首頁 千古學案:夏商周斷代工程解密記

突破傳統的圍牆

夏商周斷代工程的研究計劃既已立項,根據國務院會議精神,李學勤、仇士華、李伯謙、席澤宗等四位首席科學家,即著手起草夏商周斷代工程研究項目的可行性報告、經費使用計劃及推薦工程專家組成員名單。

在起草的可行性報告中,“工程”的最終目標,是推算出一份有科學依據的夏商周三代年表。但是,由於學者們對三代不同曆史階段所掌握的材料不同,所以,“工程”在製訂目標時,按照由近及遠的路線,提出了詳略不等的要求。
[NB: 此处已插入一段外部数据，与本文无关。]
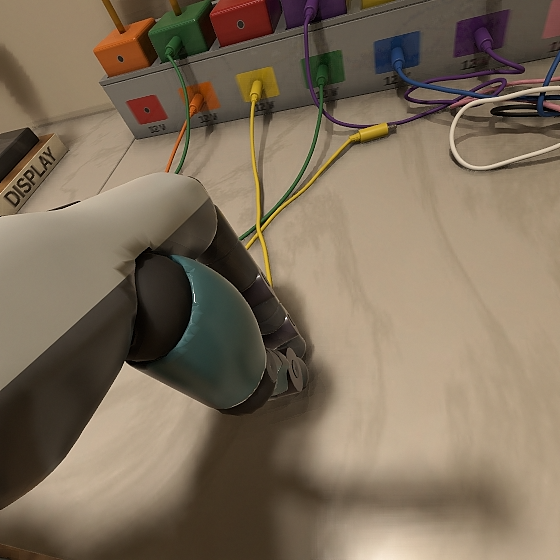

其具體目標是:

1.西周共和元年(公元前841年)以前各王,提出比較準確的年代。

2.商代後期武丁以下各王,提出比較準確的年代。

3.商代前期,提出比較詳細的年代框架。

4.夏代,提出基本的年代框架。

“工程”研究的途徑:

由曆史學、考古學、天文學和測年技術等學科的專家、學者聯合研究,並遵循下列三個步驟:

(1)對傳世文獻和甲骨文、金文等古文字材料進行搜集、整理、鑒定和研究,對有關的天文曆法記錄通過現代天文計算推定其年代;

(2)對有典型意義的遺址、墓葬資料進行整理和分期研究,並做必要的發掘,取得係列樣品,進行常規和AMS(加速器質譜計)的14C年代測定。

自左至右:“工程”首席科學家席澤宗、李伯謙、李學勤、仇士華

(3)對各課題通過以上兩種以及其他途徑得出的結論進行綜合,使研究進一步深化,得出盡可能合理的年代學年表。

有了以上三種大的途徑,接下來就是對課題和專題的設置。由於這是一個既寬泛又具體的問題,所以在設置時讓四位首席科學家頗費了一番腦筋。當時擺在麵前的有兩種選擇:

一、按學科組合專題和課題,其利在於符合學者們習慣的思維方式和工作方法,其弊在於各學科成果的融合過程將滯後,不利於推進交叉研究。如曆史學方麵,古文獻和古文字是研究夏商周年代學的重要依據,共和元年被認定為是公元前841年,就是靠傳世文獻推算出來的。當年司馬遷撰寫《史記》時,之所以能排出《十二諸侯年表》,也正是因為從共和以下,諸侯的年代排序是清楚的。但是,古代文獻中能明確推算出的年代也隻到公元前841年。再往前的年代,由於文獻記載不一致,就很難甚至無法僅憑文獻記載推算出科學、準確的結論。天文方麵也是如此,天文學在回推星象記錄方麵不管有多麽精確,但它本身無法獨立解決夏商周年代學的推算問題。如西漢的劉歆利用當時的天文學和曆法知識進行推算,結果弄出了一大堆不合事理的問題。因為當時的曆法和文獻中關於星象的記載有問題,劉歆的推算也自然就有了問題,如果後人仍用這些有問題的材料推算,其結果依然不可能準確。因此,利用天文學對夏商周年代學進行推算,首先需要曆史學、考古學等提供背景材料,如利用考古發掘的甲骨文、金文等可以彌補曆史文獻中的不足,古巴比倫的曆史就是靠出土的一大批天文材料才排出一個相對準確的年代順序的。當曆史學和考古學通過曆史文獻和地下考古發現的研究對某段曆史或某一曆史事件提出一個相對準確的時間範圍後,天文學家就可以利用現代天文學知識和方法,運用現代科技運算手段,對其時的天象進行推算、研究,並得出一個更精確的時間結論。曆史學家對古文獻、金文和甲骨文中的日月食和行星運動現象的記載進行研究,可以確定一個有關它們發生的比較長的時間範圍,天文學家則可以在這一時間範圍內進一步考察共發生過幾次,並推算出哪一次更有可能,從而使曆史年代更接近於準確。